The Foundation’s Emergency Relief Fund
Employees of Thomas Health are important donors to The Foundation. In 2016, 1,161 employees provided $45,713 to support the areas selected by The Employee Club to benefit from these charitable gifts. While emergency relief, family scholarships and providing holiday baskets to patients who are hospitalized during the Christmas season are important annual allocations, in 2016, a one-in-a-hundred year situation created overwhelming need and numerous opportunities for the Foundation to spring to action.
Dr. Leela Patel, a Foundation donor, contacted Foundation Board Member, Paula Vineyard, and shared the troubling news of what she witnessed as a care provider in Clay County. It was at her request that the Foundation leverage support to purchase infant and child safety seats to those in need. Together with a gift from Elana Health, the Foundation staff delivered a box truck full of new infant and child car safety seats to the Clay County Health Department. Dr. Patel shared health department director, Angela Brown’s thanks, “It’s with deep heartfelt gratitude the people of Clay County and I appreciate your personal attention and efforts. Your sincerity will be well rewarded by kind wishes and good will from the flood victim.”
Meanwhile, the staff at the Foundation had been contacted by another concerned physician, pediatrician Dr. Melanie Winnings, who inspired a pajama and book drive for the children most affected by the flood. Through the Foundation’s Chics for Charity network, the response was overwhelming. Volunteers packaged over 200 individual child sized pajamas with an age appropriate story book that were distributed through local Pediatrician offices to their patients in most need.
The response from the people of the Thomas Health System Recovering from natural disasters, like the flood that hit our region during summer of 2016, highlights the character of the people who must live with the aftermath. Before the rain stopped, the Foundation and the Thomas Health staff began implementing strategies to help those most affected by the devastating effects of mother nature.
After gathering a huge volume of donated supplies, Thomas Health teams headed to the affected areas to provide tetanus shots to some and provide comfort to numerous others in any way that they could.

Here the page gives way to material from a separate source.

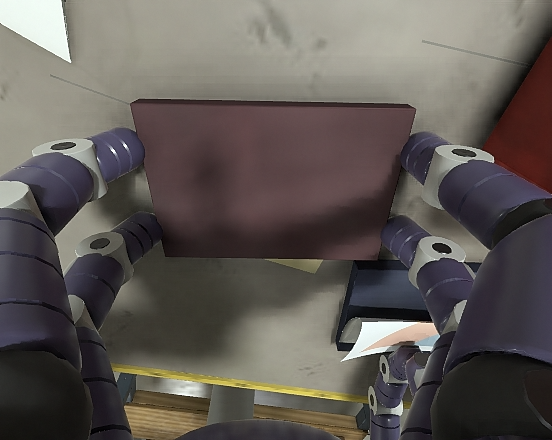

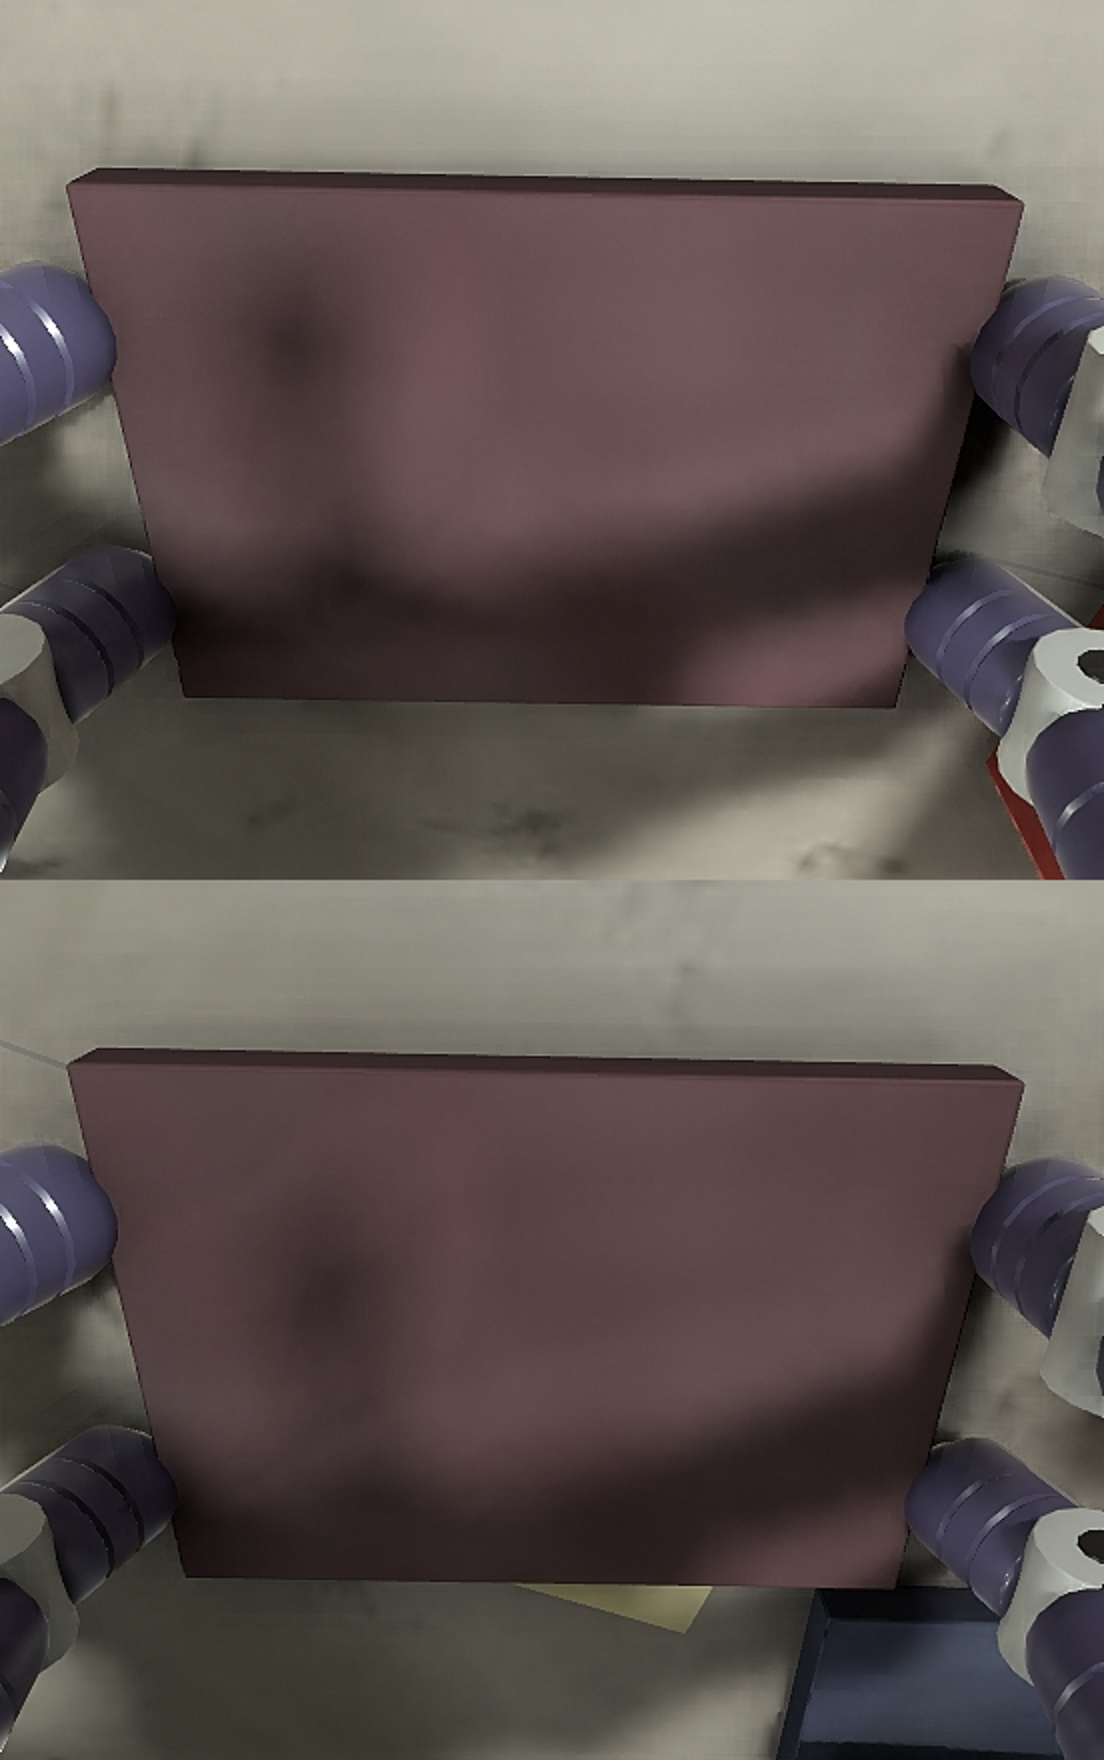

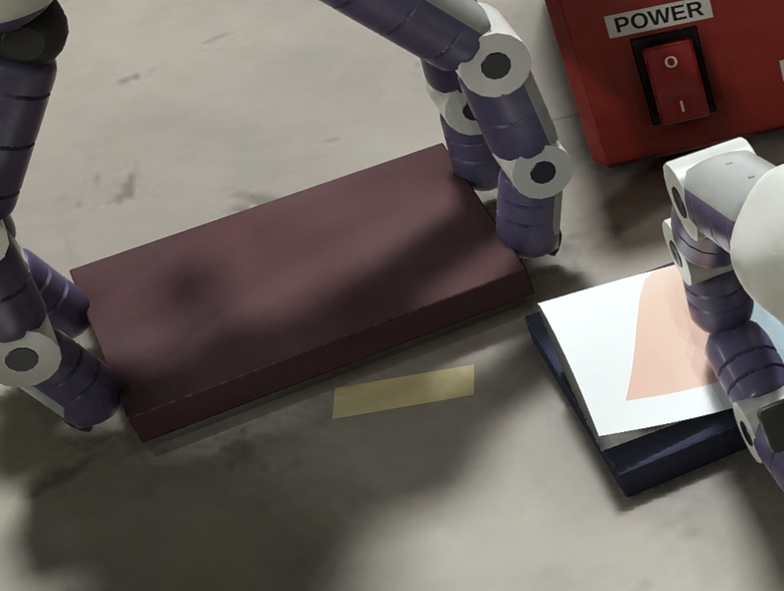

Beyond the shock of the damaged communities, the true spirit of West Virginia shined through in the inherent kindness of the people met during these difficult times. Many Thomas Health employees reported that while they were visiting people in their flooded out homes, the first thing that they wanted to know was whether or not the team had taken care of their neighbors. If they hadn’t they were pretty insistent that they did. Additionally, these gracious people were very concerned about the comfort of our team and repeatedly asked if they needed water or needed to sit and cool off before moving on to the next house. Our community exemplifies all that makes West Virginia a special place. Regardless of how we get knocked down, through natural processes or economic downturns, we will work together to make sure that we all succeed in the long run.
Our own family’s loss
Physical Therapist, Mark Linkinogger, lost everything in his apartment when it flooded with multiple feet of water. He was evacuated at 3:30 am for safety. The Foundation’s employee emergency relief fund provided necessary financial support until he could put the pieces back together again.
We remember, Lesa Hess, an employee with Thomas Health System who lost her life in the flooding after leaving work on her way home in Elkview.